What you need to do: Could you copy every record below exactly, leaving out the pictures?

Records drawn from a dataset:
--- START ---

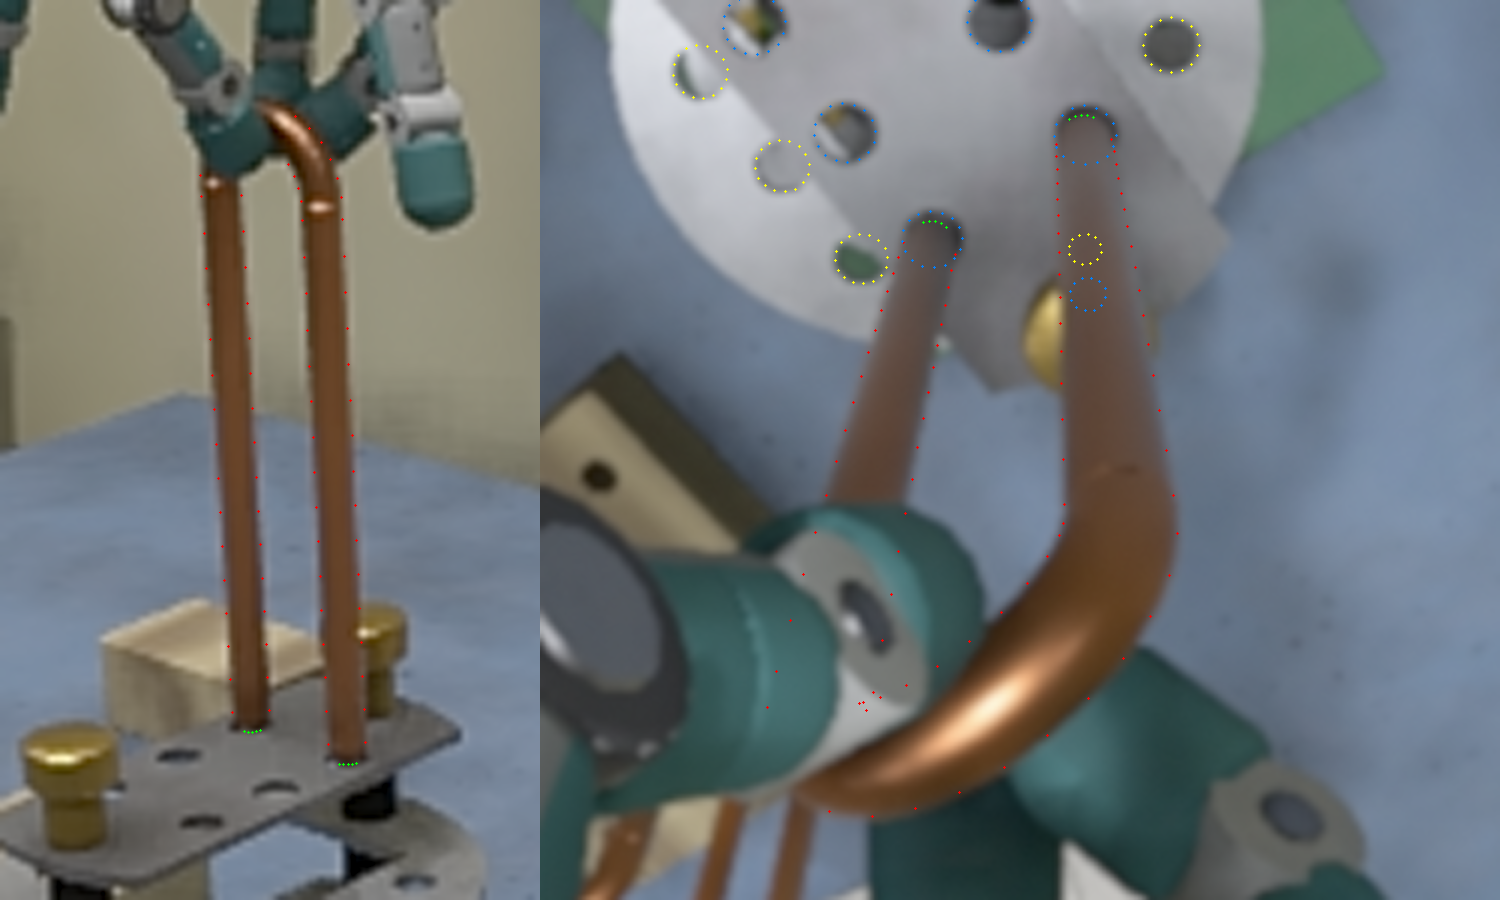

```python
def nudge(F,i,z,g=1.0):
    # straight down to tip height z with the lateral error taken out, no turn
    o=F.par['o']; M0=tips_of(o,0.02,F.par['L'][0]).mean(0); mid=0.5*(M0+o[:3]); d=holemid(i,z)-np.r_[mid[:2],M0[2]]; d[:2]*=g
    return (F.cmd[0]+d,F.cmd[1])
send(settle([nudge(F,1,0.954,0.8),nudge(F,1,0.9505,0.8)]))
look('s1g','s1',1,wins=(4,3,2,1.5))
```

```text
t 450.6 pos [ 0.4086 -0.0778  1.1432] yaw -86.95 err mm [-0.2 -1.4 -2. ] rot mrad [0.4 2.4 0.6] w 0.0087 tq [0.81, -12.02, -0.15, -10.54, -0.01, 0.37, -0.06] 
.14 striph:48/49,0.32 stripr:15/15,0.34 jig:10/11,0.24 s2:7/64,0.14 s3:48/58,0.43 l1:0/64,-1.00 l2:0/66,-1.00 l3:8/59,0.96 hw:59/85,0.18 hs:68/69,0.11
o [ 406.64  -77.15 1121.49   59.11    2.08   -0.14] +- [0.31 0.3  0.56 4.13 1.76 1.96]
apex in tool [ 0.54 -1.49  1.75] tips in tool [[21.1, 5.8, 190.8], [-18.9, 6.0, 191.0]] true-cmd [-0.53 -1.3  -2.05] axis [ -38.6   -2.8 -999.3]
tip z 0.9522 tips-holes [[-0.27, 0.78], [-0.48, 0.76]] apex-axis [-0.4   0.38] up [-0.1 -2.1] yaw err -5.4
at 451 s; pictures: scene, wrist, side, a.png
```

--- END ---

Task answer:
```python
def nudge(F,i,z,g=1.0):
    # straight down to tip height z with the lateral error taken out, no turn
    o=F.par['o']; M0=tips_of(o,0.02,F.par['L'][0]).mean(0); mid=0.5*(M0+o[:3]); d=holemid(i,z)-np.r_[mid[:2],M0[2]]; d[:2]*=g
    return (F.cmd[0]+d,F.cmd[1])
send(settle([nudge(F,1,0.954,0.8),nudge(F,1,0.9505,0.8)]))
look('s1g','s1',1,wins=(4,3,2,1.5))
```

```text
t 450.6 pos [ 0.4086 -0.0778  1.1432] yaw -86.95 err mm [-0.2 -1.4 -2. ] rot mrad [0.4 2.4 0.6] w 0.0087 tq [0.81, -12.02, -0.15, -10.54, -0.01, 0.37, -0.06] 
.14 striph:48/49,0.32 stripr:15/15,0.34 jig:10/11,0.24 s2:7/64,0.14 s3:48/58,0.43 l1:0/64,-1.00 l2:0/66,-1.00 l3:8/59,0.96 hw:59/85,0.18 hs:68/69,0.11
o [ 406.64  -77.15 1121.49   59.11    2.08   -0.14] +- [0.31 0.3  0.56 4.13 1.76 1.96]
apex in tool [ 0.54 -1.49  1.75] tips in tool [[21.1, 5.8, 190.8], [-18.9, 6.0, 191.0]] true-cmd [-0.53 -1.3  -2.05] axis [ -38.6   -2.8 -999.3]
tip z 0.9522 tips-holes [[-0.27, 0.78], [-0.48, 0.76]] apex-axis [-0.4   0.38] up [-0.1 -2.1] yaw err -5.4
at 451 s; pictures: scene, wrist, side, a.png
```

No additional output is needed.